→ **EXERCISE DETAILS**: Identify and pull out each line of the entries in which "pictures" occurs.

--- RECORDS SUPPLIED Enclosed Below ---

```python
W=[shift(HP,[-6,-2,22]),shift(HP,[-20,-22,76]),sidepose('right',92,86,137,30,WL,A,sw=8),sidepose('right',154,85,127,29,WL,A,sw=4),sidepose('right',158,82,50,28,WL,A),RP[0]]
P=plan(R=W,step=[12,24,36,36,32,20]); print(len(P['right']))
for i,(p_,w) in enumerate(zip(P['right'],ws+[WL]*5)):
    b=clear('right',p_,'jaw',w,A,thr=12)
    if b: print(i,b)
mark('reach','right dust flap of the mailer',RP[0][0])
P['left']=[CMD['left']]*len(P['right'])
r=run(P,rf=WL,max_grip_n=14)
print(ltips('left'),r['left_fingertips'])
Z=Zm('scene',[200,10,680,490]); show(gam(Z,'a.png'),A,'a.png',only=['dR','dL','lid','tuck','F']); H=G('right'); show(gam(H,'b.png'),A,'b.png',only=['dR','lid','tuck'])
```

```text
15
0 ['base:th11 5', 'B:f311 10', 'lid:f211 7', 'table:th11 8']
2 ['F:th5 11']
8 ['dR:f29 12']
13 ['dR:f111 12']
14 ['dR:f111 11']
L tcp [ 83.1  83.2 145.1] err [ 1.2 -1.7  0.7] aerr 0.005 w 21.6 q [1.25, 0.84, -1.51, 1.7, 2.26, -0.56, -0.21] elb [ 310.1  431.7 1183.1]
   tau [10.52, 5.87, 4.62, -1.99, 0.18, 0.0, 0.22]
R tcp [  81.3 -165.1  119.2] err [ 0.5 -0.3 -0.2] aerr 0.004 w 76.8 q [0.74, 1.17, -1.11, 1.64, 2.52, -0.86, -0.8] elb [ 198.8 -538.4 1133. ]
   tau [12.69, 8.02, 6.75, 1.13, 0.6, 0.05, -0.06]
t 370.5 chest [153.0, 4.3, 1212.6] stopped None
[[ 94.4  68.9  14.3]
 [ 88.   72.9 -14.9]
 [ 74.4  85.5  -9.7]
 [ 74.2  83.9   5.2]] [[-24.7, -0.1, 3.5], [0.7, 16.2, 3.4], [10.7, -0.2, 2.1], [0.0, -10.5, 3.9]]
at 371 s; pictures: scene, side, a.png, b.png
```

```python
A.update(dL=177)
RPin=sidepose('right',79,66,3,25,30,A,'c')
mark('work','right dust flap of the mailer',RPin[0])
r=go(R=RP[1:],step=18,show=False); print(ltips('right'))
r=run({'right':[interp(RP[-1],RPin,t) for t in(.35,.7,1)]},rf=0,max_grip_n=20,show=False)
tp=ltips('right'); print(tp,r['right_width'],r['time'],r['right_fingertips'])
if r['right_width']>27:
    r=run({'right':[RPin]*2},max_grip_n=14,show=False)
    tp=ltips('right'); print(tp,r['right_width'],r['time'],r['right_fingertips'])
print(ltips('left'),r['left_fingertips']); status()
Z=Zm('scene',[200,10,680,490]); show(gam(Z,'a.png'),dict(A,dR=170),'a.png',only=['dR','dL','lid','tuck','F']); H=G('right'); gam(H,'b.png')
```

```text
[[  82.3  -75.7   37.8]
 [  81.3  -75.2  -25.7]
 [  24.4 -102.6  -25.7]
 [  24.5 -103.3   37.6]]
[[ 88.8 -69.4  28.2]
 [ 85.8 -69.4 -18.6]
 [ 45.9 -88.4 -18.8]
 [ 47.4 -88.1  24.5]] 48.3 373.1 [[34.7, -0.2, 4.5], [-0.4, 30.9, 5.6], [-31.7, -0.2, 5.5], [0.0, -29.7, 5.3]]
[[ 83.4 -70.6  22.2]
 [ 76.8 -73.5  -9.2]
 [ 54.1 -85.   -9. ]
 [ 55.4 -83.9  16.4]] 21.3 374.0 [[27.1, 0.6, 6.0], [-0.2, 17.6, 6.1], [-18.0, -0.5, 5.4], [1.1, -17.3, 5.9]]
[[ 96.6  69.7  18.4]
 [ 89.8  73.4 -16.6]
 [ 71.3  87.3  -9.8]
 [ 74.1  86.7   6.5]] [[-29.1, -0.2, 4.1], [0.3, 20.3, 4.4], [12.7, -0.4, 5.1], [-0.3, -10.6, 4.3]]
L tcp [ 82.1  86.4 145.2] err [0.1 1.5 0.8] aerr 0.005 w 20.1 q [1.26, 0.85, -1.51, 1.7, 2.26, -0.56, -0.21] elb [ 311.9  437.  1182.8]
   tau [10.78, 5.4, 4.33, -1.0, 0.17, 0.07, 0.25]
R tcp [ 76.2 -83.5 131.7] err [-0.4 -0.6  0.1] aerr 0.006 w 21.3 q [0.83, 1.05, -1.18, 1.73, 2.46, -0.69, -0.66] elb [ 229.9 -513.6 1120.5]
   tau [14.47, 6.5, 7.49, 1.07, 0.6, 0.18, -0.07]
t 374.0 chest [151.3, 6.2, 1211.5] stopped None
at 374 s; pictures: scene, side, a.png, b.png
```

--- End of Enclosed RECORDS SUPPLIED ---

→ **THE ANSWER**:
at 371 s; pictures: scene, side, a.png, b.png
at 374 s; pictures: scene, side, a.png, b.png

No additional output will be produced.